- Aidonochori Location within Greece
- Coordinates: 39°05′42″N 21°58′23″E﻿ / ﻿39.095°N 21.973°E
- Country: Greece
- Administrative region: Thessaly
- Regional unit: Karditsa
- Municipality: Sofades
- Municipal unit: Menelaida

Population (2021)
- • Community: 147
- Time zone: UTC+2 (EET)
- • Summer (DST): UTC+3 (EEST)

= Aidonochori, Karditsa =

Aidonochori (Greek: Αηδονοχώρι) is a village located in the southern Agrafa region, Greece. It is part of the Karditsa regional unit.
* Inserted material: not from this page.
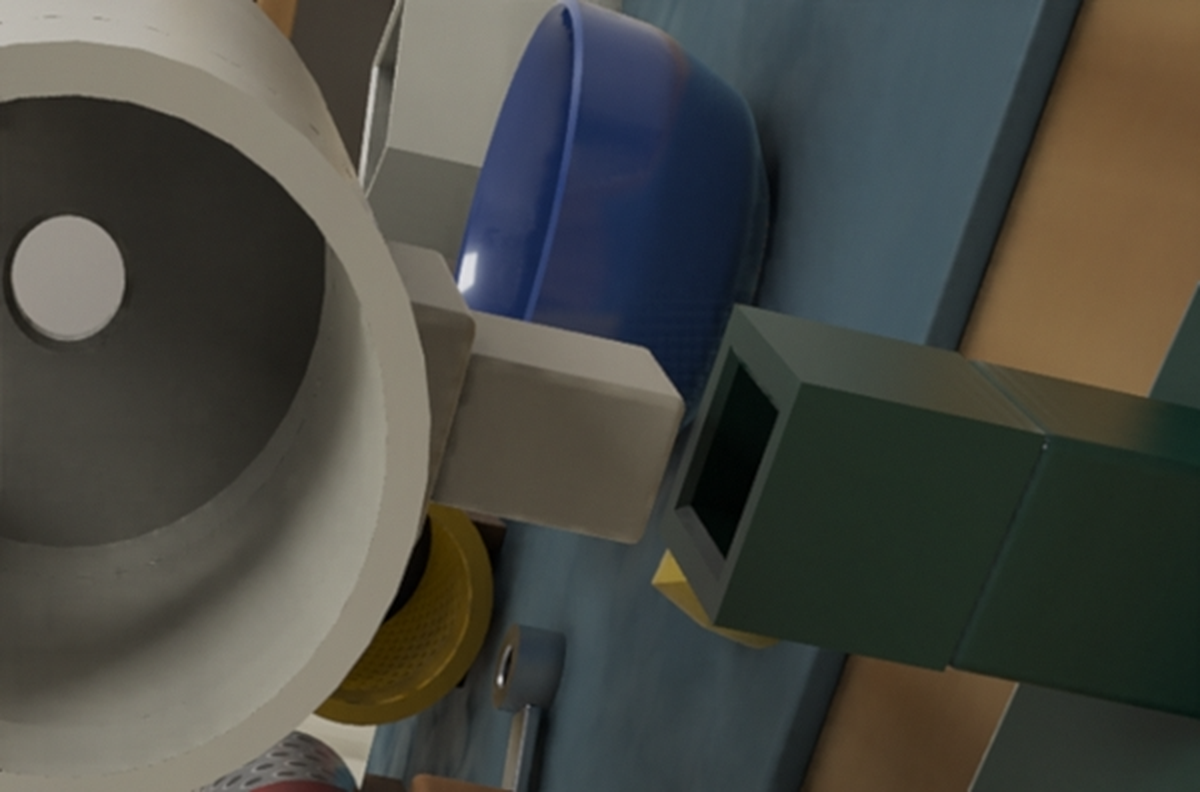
According to the latest reform, under the "Kallikrates" program, Aidonochori belongs to the municipality of Sofades and it owns under its jurisdiction an area of 26000 hectares.

It lies 3 km north of Rentina, 4 km southeast of Vathylakkos, 9 km northeast of Fourna and 31 km south of the town of Karditsa.

Aidonochori is located in an area with lush vegetation, at an altitude of 750 meters. The abundance of natural springs, within and outside the village, and the streams that surround it, make the area rich in water resources. This contributes both to preserve the indigenous flora and fauna, and the overall development of the region.